Asas ius adalah asas yang menentukan kewarganegaraan seseorang menurut daerah atau negara tempat dimana orang tersebut dilahirkan.Asas ius soli disebut juga asas daerah kelahiran. Sedang asas ius sanguinis ialah asas yang menentukan kewarganegaraan seseorang menurut pertalian daerah atau keturunan dari orang yang bersangkutan.

Asas ius solidan asas ius sanguinis dianggap sebagai asas yang utama dalam menentukan status hukum kewarganegaraan. Pada sekarang ini umumnya negara menganut kedua asas tersebut secara simultan.

Negara-negara imigran yaitu negara yang sebagian besar warganya merupakan kaum pendatang atau cenderung didatangi orang asing, maka kecenderungannya menggunakan asas ius soli sebagai asas kewarganegaraannya. Adapun dasar pertimbangannya adalah negara menghendaki warga baru segera melebur diri sebagai warga negara di negara tersebut. Contoh: Amerika Serikat menerapkan asas ius soli , yaitu menentukan kewarganegaraan berdasarkan faktor tanah kelahiran.

Sebaliknya negara-negara emigran yaitu negara yang warganya cenderung keluar dari negara, maka kecenderungannya lebih menggunakan asas ius sanguinis. Penentuan asas kewarganegaraan yang berbeda-beda oleh setiap warga negara dapat menimbulkan masalah kewarganegaraan bagi seorang warga. Masalah kewarganegaraan tersebut adalah timbulnya apatride dan bipatride.

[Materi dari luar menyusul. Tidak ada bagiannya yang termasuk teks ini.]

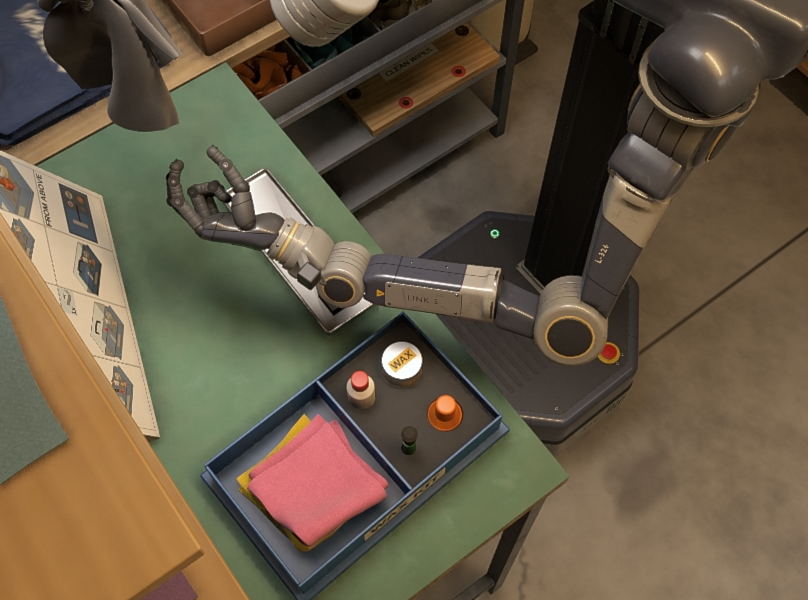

Apatride berasal dari kata a yang artinya tidak dan patride yang artinya kewarganegaraan. Jadi patride adalah orang-orang yang tidak memiliki kenegaraan. Apatride ini bisa dialami oleh orang yang dilahirkan dari orang tua yang negaranya menganut asas ius soli dinegara atau dalam wilayah negara yang menganut asas ius sanguinis. Kemudian Bipatride berasal dari kata bi yang artinya dua dan patride yang berarti kewarganegaraan. Jadi bipatride adalah orang-orang yang memiliki kewarganegaraan rangkap (ganda). Bipatride ini bisa dialami pada orang yang dilahirkan dari orang tua yang negaranya menganut asas ius sanguinis didalam wilayah negara yang menganut asas ius soli. Oleh negara asal orang tuanya orang itu dianggap sebagai warga negara karena ia adalah keturunan dari warga negaranya.